Reconstruction of Gravitational Form Factors using Generative Machine Learning

This paper introduces a generative framework based on denoising diffusion to perform model-independent, non-parametric reconstruction of proton gravitational form factors from sparse and noisy data, enabling robust extraction of chiral low-energy constants and the nucleon D-term across the full kinematic range.

Herzallah Alharazin, Julia Yu. Panteleeva

Published 2026-03-06
📖 5 min read🧠 Deep dive

Imagine you are trying to draw a perfect picture of a mountain range, but you only have a few blurry, shaky photos taken from a distance, and some of them are covered in static. You know the general shape of mountains (they have peaks, valleys, and slopes), but you don't know the exact details of this specific range.

This is exactly the problem physicists face when studying the proton (the particle inside atoms that gives matter its mass). They want to map out the "gravitational form factors" of the proton. Think of these as a 3D map showing how mass, spin, and pressure are distributed inside a proton.

The problem? The data they have is sparse (very few points) and noisy (full of errors). Traditionally, to fill in the gaps, scientists had to guess a specific mathematical shape (like a curve or a wave) to connect the dots. But if they guessed the wrong shape, the whole map could be wrong.
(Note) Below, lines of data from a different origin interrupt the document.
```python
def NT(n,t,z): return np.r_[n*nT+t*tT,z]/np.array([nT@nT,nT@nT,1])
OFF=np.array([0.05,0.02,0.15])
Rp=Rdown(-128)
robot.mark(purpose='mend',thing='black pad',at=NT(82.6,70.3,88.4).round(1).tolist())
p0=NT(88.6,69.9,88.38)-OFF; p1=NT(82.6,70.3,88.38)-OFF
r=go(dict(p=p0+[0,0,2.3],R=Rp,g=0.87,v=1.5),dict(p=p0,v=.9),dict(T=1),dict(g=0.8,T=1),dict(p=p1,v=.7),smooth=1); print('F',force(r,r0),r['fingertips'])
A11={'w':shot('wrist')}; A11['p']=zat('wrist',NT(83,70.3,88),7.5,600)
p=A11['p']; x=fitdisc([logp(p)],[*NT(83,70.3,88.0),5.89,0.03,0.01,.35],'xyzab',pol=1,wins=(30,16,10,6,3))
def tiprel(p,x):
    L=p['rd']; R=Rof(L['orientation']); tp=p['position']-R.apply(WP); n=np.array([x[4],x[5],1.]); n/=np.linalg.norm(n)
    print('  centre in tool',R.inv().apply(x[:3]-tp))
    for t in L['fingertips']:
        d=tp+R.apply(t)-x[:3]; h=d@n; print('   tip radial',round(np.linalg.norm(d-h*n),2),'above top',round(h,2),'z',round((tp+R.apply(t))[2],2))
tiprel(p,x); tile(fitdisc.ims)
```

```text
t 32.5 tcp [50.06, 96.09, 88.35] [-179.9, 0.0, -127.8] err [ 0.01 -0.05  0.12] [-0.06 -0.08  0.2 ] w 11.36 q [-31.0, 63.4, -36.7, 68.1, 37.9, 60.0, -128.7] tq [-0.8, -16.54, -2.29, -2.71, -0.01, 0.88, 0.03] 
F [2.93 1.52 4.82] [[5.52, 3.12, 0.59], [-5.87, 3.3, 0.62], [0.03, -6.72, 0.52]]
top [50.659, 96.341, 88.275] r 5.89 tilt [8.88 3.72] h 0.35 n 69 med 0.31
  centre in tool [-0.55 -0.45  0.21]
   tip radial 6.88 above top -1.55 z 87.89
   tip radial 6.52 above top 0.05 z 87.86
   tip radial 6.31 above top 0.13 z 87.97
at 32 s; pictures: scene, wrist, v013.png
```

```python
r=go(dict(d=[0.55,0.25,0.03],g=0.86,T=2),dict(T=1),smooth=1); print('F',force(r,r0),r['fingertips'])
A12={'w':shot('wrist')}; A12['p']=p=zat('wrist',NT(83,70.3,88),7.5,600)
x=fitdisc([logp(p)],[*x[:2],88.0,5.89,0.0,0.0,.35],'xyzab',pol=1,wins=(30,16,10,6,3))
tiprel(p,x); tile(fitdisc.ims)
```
This paper introduces a new, smarter way to solve this puzzle using Generative AI, specifically a type called a Denoising Diffusion Model.

Here is how it works, broken down into simple analogies:

1. The "Art School" Training (The Prior)

Before the AI can help, it needs to learn what a "real" proton looks like. The researchers didn't just feed it random lines. They created a massive "art school" for the AI.

  • They generated 600,000 synthetic curves based on ten different, well-respected theories of how protons work (like Chiral Perturbation Theory, Lattice QCD, and others).
  • The Analogy: Imagine teaching an artist to draw mountains not by showing them one specific mountain, but by showing them thousands of photos of every type of mountain on Earth—volcanoes, snow-capped peaks, rolling hills, and jagged cliffs. The AI learns the rules of mountain shapes without being told to draw a specific one.

2. The "Denoising" Process (The Magic)

The AI uses a technique called Denoising Diffusion.

  • The Analogy: Imagine you have a clear photo of a mountain, but someone slowly adds fog and static to it until it's just white noise. The AI is trained to reverse this process. It learns to look at a blurry, noisy mess and "peel back" the fog step-by-step to reveal the clear image underneath.
  • The Twist: In this paper, the AI doesn't just start with noise. It starts with noise and a few specific data points (the blurry photos the physicists actually have). It is forced to generate a mountain that fits those few known points while still looking like a "real" mountain based on its training.

3. The Result: A Map Without Guessing

When they applied this to the proton's gravitational data:

  • The Magic: The AI successfully reconstructed the entire map of the proton's internal forces, even when they only gave it one or two data points to work with.
  • Why it's special: Because the AI learned the "physics" of the proton from its training, it didn't need to guess a mathematical formula. It just "knew" that the curve had to behave a certain way. It filled in the gaps with a smooth, physically realistic curve that fits the sparse data perfectly.

4. The Big Discovery: The "D-Term"

The most exciting part of the paper is what they found about the D-term.

  • The Analogy: Think of the proton as a tiny, spinning ball of jelly. The "D-term" is a measure of how much internal pressure is pushing the jelly apart versus holding it together. It's a fundamental property, just as important as the proton's mass or charge.
  • The Problem: Scientists have been struggling to measure this because the data is so noisy near the center.
  • The Solution: Using their new AI method, they calculated the D-term with high precision. They found a value of -4.3.
  • The Check: This number matches perfectly with other independent methods (like a "dispersive" method that uses scattering data), proving that their AI approach is reliable.

5. Why This Matters

  • Efficiency: In the past, to get a good map, you needed a mountain of data. Now, with this AI, you can get a high-quality map with just a few data points. This saves massive amounts of computing power and time.
  • Reliability: It removes the bias of "guessing the shape." The AI lets the data and the laws of physics speak for themselves.
  • Future: This method can be used for other particles (like the Delta baryon or rho-mesons) and even for nuclear systems. It's like giving physicists a new, super-powerful microscope that can see the invisible structure of matter with very little light.

In a nutshell: The authors built a smart AI that learned the "rules of the game" for how protons behave. When given a few blurry clues, it used those rules to reconstruct the entire, clear picture of the proton's internal gravity, solving a decades-old puzzle about its internal pressure without needing to guess the answer.